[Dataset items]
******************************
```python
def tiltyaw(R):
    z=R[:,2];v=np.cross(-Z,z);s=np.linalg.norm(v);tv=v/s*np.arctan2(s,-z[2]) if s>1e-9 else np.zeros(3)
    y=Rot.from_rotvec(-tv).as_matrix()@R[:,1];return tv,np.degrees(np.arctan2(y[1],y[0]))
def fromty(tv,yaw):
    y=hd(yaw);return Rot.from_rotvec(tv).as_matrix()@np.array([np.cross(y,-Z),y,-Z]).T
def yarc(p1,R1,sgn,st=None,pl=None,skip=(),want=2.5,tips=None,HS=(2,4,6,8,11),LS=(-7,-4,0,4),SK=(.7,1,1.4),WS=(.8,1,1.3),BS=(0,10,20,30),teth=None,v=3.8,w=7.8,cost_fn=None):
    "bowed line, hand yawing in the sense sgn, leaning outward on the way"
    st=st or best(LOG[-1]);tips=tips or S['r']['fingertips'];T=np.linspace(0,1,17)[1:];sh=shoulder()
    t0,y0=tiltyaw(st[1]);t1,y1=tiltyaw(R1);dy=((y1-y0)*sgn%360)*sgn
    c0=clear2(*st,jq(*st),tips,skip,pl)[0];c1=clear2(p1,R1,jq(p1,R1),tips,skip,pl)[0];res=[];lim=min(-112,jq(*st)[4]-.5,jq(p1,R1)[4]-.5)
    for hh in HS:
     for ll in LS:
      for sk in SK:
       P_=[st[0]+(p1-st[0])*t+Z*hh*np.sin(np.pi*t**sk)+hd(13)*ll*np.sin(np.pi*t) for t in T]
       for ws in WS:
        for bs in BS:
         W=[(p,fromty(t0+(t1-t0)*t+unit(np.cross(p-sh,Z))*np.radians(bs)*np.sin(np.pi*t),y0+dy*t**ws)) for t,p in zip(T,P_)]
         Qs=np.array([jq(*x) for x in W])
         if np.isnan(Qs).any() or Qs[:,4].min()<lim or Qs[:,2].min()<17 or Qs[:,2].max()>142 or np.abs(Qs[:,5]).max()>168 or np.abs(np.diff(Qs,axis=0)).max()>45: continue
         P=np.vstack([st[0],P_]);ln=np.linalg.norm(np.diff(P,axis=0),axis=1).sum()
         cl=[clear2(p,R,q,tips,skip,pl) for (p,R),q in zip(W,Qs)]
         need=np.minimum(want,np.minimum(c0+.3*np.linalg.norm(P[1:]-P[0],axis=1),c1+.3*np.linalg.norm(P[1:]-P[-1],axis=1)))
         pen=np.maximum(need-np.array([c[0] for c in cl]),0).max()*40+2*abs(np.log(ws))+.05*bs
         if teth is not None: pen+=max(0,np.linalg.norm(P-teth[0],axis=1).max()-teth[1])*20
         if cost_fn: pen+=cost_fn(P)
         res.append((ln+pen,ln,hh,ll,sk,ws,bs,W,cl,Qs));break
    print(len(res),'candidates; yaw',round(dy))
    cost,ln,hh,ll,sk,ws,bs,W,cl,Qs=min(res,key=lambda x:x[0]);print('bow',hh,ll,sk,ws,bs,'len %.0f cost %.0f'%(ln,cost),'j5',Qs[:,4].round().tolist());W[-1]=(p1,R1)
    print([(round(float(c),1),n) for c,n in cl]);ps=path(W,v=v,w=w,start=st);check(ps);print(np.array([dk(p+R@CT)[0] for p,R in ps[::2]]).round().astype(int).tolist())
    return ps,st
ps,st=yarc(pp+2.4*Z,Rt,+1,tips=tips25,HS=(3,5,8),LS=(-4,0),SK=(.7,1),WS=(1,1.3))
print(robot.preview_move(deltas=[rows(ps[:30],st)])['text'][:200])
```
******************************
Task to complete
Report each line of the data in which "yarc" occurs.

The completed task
def yarc(p1,R1,sgn,st=None,pl=None,skip=(),want=2.5,tips=None,HS=(2,4,6,8,11),LS=(-7,-4,0,4),SK=(.7,1,1.4),WS=(.8,1,1.3),BS=(0,10,20,30),teth=None,v=3.8,w=7.8,cost_fn=None):
ps,st=yarc(pp+2.4*Z,Rt,+1,tips=tips25,HS=(3,5,8),LS=(-4,0),SK=(.7,1),WS=(1,1.3))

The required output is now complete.